Great question! Someone should try it :) (In my experience, for copilot to be effective, needs to do this little lemma by little lemma…)
Alex Kontorovich (Mar 05 2024 at 13:10):
Chris Birkbeck said:
Hmm interesting. I've also been using this, but haven't had a latex also open at the same time. I find it hard to know what it looks at to generate the suggestions.
It’s not that I have TeX open in some other file (I think copilot only reacts to one file at a time); I have them both open in the same file. See, e.g. here. This is how we’ve been generating the whole blueprint for PNT+…
Chris Birkbeck (Mar 05 2024 at 13:13):
Oh interesting! I wondered if they were just both open in VSCode, since I remember hearing that copilot looks at the open files or something like that.
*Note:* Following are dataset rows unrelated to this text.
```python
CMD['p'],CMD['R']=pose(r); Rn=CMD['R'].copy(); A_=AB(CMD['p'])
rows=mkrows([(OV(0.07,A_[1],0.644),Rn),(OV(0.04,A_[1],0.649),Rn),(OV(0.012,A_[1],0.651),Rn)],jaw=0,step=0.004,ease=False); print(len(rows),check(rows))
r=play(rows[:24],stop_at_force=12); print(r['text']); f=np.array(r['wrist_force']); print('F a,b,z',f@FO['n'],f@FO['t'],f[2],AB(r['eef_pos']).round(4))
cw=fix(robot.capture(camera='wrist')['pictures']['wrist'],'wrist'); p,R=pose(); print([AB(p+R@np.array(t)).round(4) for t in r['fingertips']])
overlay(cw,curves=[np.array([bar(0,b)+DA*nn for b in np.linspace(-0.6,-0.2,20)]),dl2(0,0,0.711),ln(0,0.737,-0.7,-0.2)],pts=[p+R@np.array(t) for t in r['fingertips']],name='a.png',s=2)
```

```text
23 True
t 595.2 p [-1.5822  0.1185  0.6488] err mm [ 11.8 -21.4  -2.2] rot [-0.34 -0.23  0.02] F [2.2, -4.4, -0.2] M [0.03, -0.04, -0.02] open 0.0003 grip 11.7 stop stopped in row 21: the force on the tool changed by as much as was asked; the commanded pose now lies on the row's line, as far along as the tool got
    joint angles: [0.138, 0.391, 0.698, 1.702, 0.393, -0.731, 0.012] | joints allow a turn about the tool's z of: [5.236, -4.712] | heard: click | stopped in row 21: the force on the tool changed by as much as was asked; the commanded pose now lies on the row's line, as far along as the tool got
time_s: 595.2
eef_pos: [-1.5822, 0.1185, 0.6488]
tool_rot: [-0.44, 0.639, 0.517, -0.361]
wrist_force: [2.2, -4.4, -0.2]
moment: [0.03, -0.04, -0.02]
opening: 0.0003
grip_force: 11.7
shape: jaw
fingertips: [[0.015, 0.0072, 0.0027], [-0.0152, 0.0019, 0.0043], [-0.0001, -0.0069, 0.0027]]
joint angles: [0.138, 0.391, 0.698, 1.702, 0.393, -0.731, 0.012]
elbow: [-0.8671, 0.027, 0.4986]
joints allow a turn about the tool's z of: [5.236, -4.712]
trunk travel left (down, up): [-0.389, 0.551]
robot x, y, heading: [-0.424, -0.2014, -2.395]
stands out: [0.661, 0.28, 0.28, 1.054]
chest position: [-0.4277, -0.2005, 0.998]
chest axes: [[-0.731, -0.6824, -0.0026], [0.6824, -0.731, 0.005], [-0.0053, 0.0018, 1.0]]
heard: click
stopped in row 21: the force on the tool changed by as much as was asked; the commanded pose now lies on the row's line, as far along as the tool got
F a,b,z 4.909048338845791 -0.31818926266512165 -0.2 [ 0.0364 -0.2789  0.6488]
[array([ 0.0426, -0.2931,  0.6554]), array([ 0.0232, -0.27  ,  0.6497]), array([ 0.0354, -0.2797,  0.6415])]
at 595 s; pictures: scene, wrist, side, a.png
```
But this is more like what I would want anyways, you write the latex first and then it guesses the lean.
Alex Kontorovich (Mar 05 2024 at 13:17):
Exactly. And then we have blueprint scrape out the TeX and make a dependency graph, etc… I find it really fun and productive to work this way…
Kevin Buzzard (Mar 05 2024 at 14:18):
Oh this hadn't occurred to me! I have a bunch of LaTeX which Taylor wrote on FLT, I should try this :-)
Alex Kontorovich (Mar 05 2024 at 22:11):
Here’s the script we wrote to execute this: https://github.com/ianjauslin-rutgers/leanblueprint-extract
Kevin Buzzard (Mar 05 2024 at 22:17):
So lemme get this straight. You're writing the latex blueprint first, dumping it into a lean file in comments, and then using copilot to write the corresponding lean code, and then doing a final edit on the blueprint to add in the name of the lean function which you got copilot to help you generate?
I'm a week or two away from beginning years of doing this, so I'm very interested to hear about your workflow!
Alex Kontorovich (Mar 06 2024 at 17:28):
No, I write the latex blueprint right in the lean file. Let's hop on a zoom call so I can show you...
Patrick Massot (Mar 06 2024 at 17:50):
Isn’t it super painful to loose editor support for TeX? I couldn’t type TeX without the vimtex plugin. Or do you have a trick to simultaneously have Lean and TeX support in your editor?
Kevin Buzzard (Mar 06 2024 at 17:52):
The only TeX support I'm using in my editor (emacs) is ctrl-C ctrl-C to compile, and I could just as easily be pressing up-arrow enter in a terminal.
Patrick Massot (Mar 06 2024 at 17:55):
Your life could be a lot nicer then.
Kevin Buzzard (Mar 06 2024 at 17:56):
yeah but if you don't tell me this then I'll be very happy to learn Alex's tricks.
Alex Kontorovich (Mar 06 2024 at 19:29):
By the way, if you use emacs, then you could get @Paul Nelson's hacks, and see the LaTeX compiled inside the lean!... (I'm very jealous of that feature, which doesn't seem to be available in VSCode. It's almost tempting enough to get me to switch to emacs. Almost...)
Newell Jensen (Mar 06 2024 at 19:42):
Alex Kontorovich said:
By the way, if you use emacs, then you could get Paul Nelson's hacks, and see the LaTeX compiled inside the lean!... (I'm very jealous of that feature, which doesn't seem to be available in VSCode. It's almost tempting enough to get me to switch to emacs. Almost...)
screenshot? I am curious what that looks like.